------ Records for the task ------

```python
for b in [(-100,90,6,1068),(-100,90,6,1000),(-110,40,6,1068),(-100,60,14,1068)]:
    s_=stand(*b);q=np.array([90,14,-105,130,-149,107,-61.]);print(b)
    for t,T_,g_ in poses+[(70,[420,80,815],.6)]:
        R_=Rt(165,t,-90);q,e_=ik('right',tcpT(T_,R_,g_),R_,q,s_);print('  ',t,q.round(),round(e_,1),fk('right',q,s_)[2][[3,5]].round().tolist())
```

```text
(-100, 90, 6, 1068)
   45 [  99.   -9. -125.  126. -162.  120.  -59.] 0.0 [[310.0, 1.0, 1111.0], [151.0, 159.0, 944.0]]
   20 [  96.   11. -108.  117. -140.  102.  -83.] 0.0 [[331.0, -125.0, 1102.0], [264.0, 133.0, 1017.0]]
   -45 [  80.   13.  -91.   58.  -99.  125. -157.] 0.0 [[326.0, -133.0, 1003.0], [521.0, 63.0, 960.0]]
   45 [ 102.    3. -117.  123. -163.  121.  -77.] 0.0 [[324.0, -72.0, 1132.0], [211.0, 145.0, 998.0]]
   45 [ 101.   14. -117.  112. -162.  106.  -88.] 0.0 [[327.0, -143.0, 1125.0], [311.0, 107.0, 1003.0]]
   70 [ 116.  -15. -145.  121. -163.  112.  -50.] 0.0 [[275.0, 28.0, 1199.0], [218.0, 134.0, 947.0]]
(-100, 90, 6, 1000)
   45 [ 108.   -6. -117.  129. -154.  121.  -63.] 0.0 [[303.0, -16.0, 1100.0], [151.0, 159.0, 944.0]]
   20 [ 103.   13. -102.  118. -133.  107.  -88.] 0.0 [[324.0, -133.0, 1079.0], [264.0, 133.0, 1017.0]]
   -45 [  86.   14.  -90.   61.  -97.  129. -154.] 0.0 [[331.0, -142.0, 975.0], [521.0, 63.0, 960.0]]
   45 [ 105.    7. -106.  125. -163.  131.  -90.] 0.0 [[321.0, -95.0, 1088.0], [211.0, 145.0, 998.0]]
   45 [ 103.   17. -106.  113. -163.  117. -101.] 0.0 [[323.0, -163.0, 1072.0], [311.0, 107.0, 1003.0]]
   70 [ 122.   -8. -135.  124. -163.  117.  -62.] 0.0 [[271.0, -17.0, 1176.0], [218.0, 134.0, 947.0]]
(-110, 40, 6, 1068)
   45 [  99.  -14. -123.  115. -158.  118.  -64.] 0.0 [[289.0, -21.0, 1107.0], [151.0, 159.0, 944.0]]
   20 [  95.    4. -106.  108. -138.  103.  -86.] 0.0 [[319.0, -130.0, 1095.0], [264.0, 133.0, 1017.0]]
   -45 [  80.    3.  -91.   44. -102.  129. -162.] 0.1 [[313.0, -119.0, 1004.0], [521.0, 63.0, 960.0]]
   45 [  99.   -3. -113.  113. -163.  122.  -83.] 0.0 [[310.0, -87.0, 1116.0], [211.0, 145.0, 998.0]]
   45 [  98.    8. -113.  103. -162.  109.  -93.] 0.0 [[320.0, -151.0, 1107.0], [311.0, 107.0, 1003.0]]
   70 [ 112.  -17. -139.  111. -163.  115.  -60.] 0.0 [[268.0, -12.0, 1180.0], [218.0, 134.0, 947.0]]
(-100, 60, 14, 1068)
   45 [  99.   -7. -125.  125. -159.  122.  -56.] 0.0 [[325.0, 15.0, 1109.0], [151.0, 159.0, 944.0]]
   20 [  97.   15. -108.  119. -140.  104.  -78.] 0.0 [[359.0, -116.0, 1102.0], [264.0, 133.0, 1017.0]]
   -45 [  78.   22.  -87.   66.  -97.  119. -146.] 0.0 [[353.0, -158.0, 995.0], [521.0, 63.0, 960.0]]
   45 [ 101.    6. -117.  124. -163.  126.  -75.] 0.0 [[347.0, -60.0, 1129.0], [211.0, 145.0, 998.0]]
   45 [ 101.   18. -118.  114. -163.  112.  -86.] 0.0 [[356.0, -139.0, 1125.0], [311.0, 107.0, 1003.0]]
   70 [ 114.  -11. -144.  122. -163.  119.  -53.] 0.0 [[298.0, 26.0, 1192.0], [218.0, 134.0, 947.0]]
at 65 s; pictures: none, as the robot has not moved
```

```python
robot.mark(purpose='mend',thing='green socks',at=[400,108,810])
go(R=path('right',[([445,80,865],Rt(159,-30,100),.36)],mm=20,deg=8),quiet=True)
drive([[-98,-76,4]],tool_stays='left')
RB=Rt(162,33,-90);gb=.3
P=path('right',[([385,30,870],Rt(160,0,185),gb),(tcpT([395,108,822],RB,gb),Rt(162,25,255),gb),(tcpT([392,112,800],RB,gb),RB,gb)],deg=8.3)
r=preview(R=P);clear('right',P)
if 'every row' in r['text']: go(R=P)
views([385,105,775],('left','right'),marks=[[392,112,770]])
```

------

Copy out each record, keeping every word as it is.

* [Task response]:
```python
for b in [(-100,90,6,1068),(-100,90,6,1000),(-110,40,6,1068),(-100,60,14,1068)]:
    s_=stand(*b);q=np.array([90,14,-105,130,-149,107,-61.]);print(b)
    for t,T_,g_ in poses+[(70,[420,80,815],.6)]:
        R_=Rt(165,t,-90);q,e_=ik('right',tcpT(T_,R_,g_),R_,q,s_);print('  ',t,q.round(),round(e_,1),fk('right',q,s_)[2][[3,5]].round().tolist())
```

```text
(-100, 90, 6, 1068)
   45 [  99.   -9. -125.  126. -162.  120.  -59.] 0.0 [[310.0, 1.0, 1111.0], [151.0, 159.0, 944.0]]
   20 [  96.   11. -108.  117. -140.  102.  -83.] 0.0 [[331.0, -125.0, 1102.0], [264.0, 133.0, 1017.0]]
   -45 [  80.   13.  -91.   58.  -99.  125. -157.] 0.0 [[326.0, -133.0, 1003.0], [521.0, 63.0, 960.0]]
   45 [ 102.    3. -117.  123. -163.  121.  -77.] 0.0 [[324.0, -72.0, 1132.0], [211.0, 145.0, 998.0]]
   45 [ 101.   14. -117.  112. -162.  106.  -88.] 0.0 [[327.0, -143.0, 1125.0], [311.0, 107.0, 1003.0]]
   70 [ 116.  -15. -145.  121. -163.  112.  -50.] 0.0 [[275.0, 28.0, 1199.0], [218.0, 134.0, 947.0]]
(-100, 90, 6, 1000)
   45 [ 108.   -6. -117.  129. -154.  121.  -63.] 0.0 [[303.0, -16.0, 1100.0], [151.0, 159.0, 944.0]]
   20 [ 103.   13. -102.  118. -133.  107.  -88.] 0.0 [[324.0, -133.0, 1079.0], [264.0, 133.0, 1017.0]]
   -45 [  86.   14.  -90.   61.  -97.  129. -154.] 0.0 [[331.0, -142.0, 975.0], [521.0, 63.0, 960.0]]
   45 [ 105.    7. -106.  125. -163.  131.  -90.] 0.0 [[321.0, -95.0, 1088.0], [211.0, 145.0, 998.0]]
   45 [ 103.   17. -106.  113. -163.  117. -101.] 0.0 [[323.0, -163.0, 1072.0], [311.0, 107.0, 1003.0]]
   70 [ 122.   -8. -135.  124. -163.  117.  -62.] 0.0 [[271.0, -17.0, 1176.0], [218.0, 134.0, 947.0]]
(-110, 40, 6, 1068)
   45 [  99.  -14. -123.  115. -158.  118.  -64.] 0.0 [[289.0, -21.0, 1107.0], [151.0, 159.0, 944.0]]
   20 [  95.    4. -106.  108. -138.  103.  -86.] 0.0 [[319.0, -130.0, 1095.0], [264.0, 133.0, 1017.0]]
   -45 [  80.    3.  -91.   44. -102.  129. -162.] 0.1 [[313.0, -119.0, 1004.0], [521.0, 63.0, 960.0]]
   45 [  99.   -3. -113.  113. -163.  122.  -83.] 0.0 [[310.0, -87.0, 1116.0], [211.0, 145.0, 998.0]]
   45 [  98.    8. -113.  103. -162.  109.  -93.] 0.0 [[320.0, -151.0, 1107.0], [311.0, 107.0, 1003.0]]
   70 [ 112.  -17. -139.  111. -163.  115.  -60.] 0.0 [[268.0, -12.0, 1180.0], [218.0, 134.0, 947.0]]
(-100, 60, 14, 1068)
   45 [  99.   -7. -125.  125. -159.  122.  -56.] 0.0 [[325.0, 15.0, 1109.0], [151.0, 159.0, 944.0]]
   20 [  97.   15. -108.  119. -140.  104.  -78.] 0.0 [[359.0, -116.0, 1102.0], [264.0, 133.0, 1017.0]]
   -45 [  78.   22.  -87.   66.  -97.  119. -146.] 0.0 [[353.0, -158.0, 995.0], [521.0, 63.0, 960.0]]
   45 [ 101.    6. -117.  124. -163.  126.  -75.] 0.0 [[347.0, -60.0, 1129.0], [211.0, 145.0, 998.0]]
   45 [ 101.   18. -118.  114. -163.  112.  -86.] 0.0 [[356.0, -139.0, 1125.0], [311.0, 107.0, 1003.0]]
   70 [ 114.  -11. -144.  122. -163.  119.  -53.] 0.0 [[298.0, 26.0, 1192.0], [218.0, 134.0, 947.0]]
at 65 s; pictures: none, as the robot has not moved
```

```python
robot.mark(purpose='mend',thing='green socks',at=[400,108,810])
go(R=path('right',[([445,80,865],Rt(159,-30,100),.36)],mm=20,deg=8),quiet=True)
drive([[-98,-76,4]],tool_stays='left')
RB=Rt(162,33,-90);gb=.3
P=path('right',[([385,30,870],Rt(160,0,185),gb),(tcpT([395,108,822],RB,gb),Rt(162,25,255),gb),(tcpT([392,112,800],RB,gb),RB,gb)],deg=8.3)
r=preview(R=P);clear('right',P)
if 'every row' in r['text']: go(R=P)
views([385,105,775],('left','right'),marks=[[392,112,770]])
```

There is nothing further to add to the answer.